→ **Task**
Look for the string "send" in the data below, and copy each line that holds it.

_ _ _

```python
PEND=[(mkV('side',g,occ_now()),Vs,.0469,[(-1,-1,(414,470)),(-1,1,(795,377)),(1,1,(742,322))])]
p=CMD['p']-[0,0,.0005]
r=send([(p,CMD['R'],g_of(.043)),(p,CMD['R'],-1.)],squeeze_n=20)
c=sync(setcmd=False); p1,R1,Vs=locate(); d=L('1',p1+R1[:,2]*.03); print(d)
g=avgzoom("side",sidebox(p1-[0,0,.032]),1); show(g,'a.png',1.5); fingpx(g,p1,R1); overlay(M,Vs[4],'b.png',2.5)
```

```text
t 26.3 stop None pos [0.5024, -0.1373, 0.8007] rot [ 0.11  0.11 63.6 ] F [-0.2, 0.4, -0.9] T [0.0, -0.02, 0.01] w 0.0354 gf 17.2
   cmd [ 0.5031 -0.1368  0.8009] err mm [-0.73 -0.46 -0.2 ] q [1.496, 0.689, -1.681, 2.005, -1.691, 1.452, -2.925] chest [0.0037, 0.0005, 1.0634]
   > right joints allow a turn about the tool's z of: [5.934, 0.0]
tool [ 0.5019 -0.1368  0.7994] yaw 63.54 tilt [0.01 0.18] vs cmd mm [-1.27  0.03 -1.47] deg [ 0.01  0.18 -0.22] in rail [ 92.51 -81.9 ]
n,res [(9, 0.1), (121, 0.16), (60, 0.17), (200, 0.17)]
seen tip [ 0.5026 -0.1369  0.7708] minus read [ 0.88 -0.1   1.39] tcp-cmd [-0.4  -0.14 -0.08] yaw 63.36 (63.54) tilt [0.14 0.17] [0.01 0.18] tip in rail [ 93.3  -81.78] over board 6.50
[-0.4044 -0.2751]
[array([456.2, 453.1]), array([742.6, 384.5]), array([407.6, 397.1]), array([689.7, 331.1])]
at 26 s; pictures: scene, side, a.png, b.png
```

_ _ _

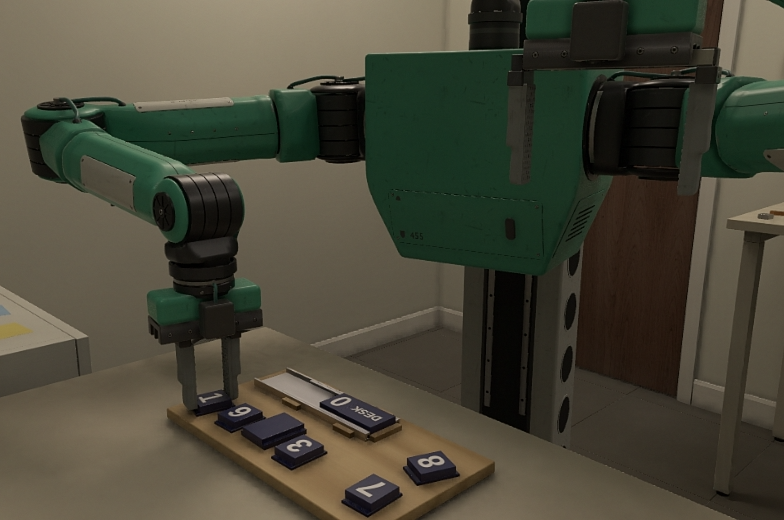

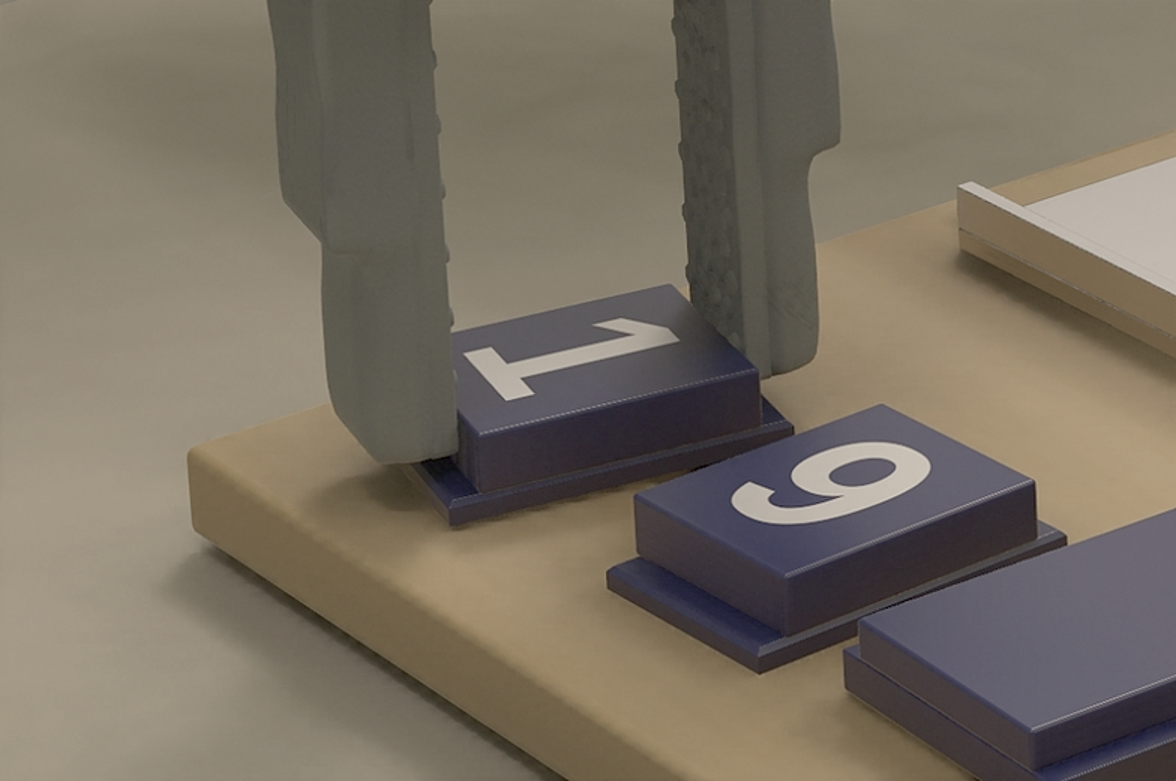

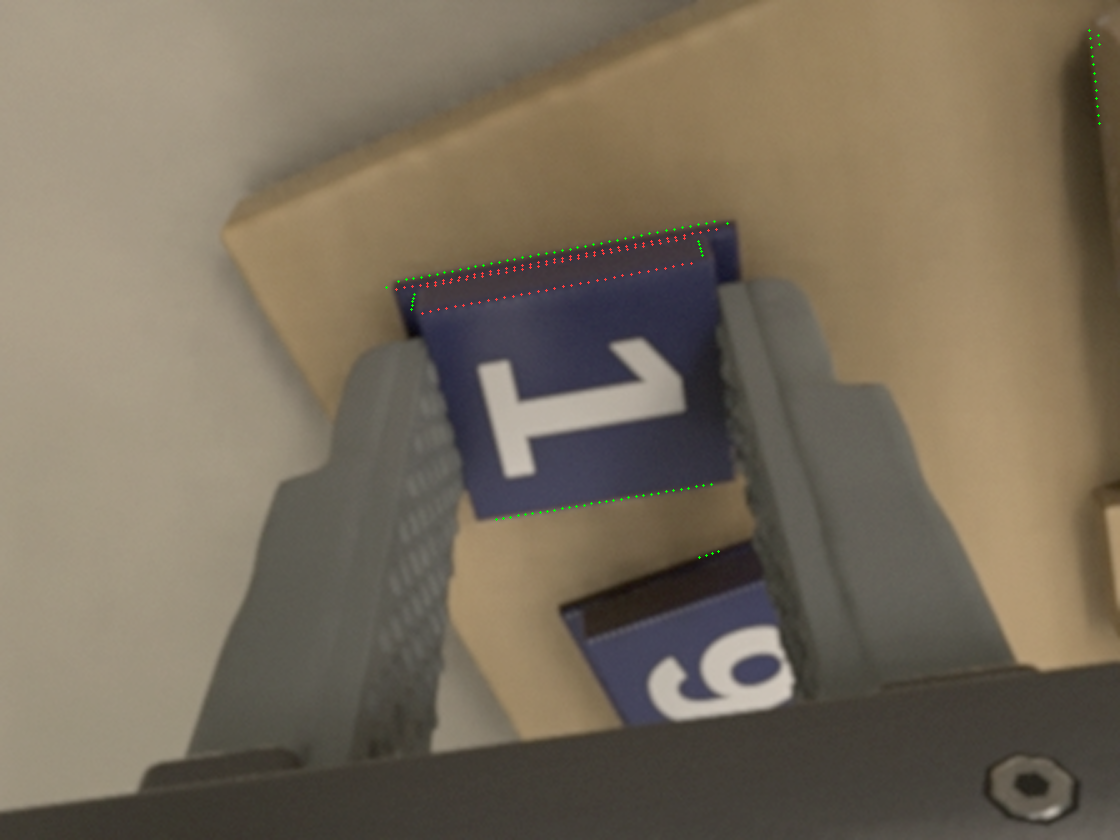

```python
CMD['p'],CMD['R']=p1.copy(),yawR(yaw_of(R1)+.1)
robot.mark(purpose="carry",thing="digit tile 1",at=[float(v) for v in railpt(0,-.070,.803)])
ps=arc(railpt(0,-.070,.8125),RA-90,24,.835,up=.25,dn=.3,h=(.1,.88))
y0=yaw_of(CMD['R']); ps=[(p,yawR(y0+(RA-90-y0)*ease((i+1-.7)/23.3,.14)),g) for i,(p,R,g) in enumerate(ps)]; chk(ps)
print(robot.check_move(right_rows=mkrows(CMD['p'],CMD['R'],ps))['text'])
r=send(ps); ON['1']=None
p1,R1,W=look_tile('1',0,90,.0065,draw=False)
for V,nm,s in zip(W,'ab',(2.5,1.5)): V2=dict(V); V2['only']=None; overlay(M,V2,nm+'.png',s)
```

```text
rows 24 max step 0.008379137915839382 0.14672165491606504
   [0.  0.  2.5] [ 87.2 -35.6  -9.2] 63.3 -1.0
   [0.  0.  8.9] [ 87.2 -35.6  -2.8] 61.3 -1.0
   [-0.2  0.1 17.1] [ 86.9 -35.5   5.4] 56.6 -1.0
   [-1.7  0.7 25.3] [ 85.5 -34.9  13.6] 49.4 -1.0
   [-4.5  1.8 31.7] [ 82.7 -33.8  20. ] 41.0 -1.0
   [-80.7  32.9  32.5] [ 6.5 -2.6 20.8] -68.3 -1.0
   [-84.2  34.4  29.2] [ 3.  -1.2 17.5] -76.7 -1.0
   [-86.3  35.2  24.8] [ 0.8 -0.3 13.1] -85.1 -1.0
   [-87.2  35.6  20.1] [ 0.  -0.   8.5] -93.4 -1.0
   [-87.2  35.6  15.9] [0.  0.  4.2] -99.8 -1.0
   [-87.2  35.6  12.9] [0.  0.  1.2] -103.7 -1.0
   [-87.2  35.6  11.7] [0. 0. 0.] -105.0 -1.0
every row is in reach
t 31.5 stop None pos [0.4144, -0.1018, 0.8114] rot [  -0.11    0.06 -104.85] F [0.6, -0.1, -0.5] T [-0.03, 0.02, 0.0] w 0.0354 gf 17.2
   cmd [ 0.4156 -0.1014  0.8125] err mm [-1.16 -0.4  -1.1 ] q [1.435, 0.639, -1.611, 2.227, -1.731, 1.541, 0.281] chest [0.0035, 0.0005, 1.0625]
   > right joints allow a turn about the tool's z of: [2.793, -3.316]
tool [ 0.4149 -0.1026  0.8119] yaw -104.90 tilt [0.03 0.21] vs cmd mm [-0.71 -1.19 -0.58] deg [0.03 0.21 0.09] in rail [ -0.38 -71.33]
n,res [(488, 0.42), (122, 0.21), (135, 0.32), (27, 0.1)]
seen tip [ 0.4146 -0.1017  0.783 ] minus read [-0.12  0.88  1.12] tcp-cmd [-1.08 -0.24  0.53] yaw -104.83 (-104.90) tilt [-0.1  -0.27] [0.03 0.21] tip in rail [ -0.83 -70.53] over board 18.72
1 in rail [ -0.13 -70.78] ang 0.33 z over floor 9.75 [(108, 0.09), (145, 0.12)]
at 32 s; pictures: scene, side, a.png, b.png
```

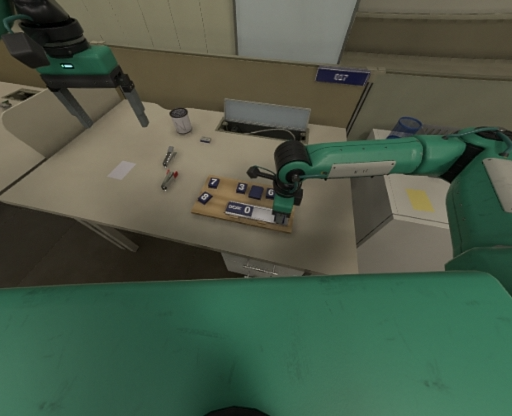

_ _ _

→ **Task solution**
r=send([(p,CMD['R'],g_of(.043)),(p,CMD['R'],-1.)],squeeze_n=20)
r=send(ps); ON['1']=None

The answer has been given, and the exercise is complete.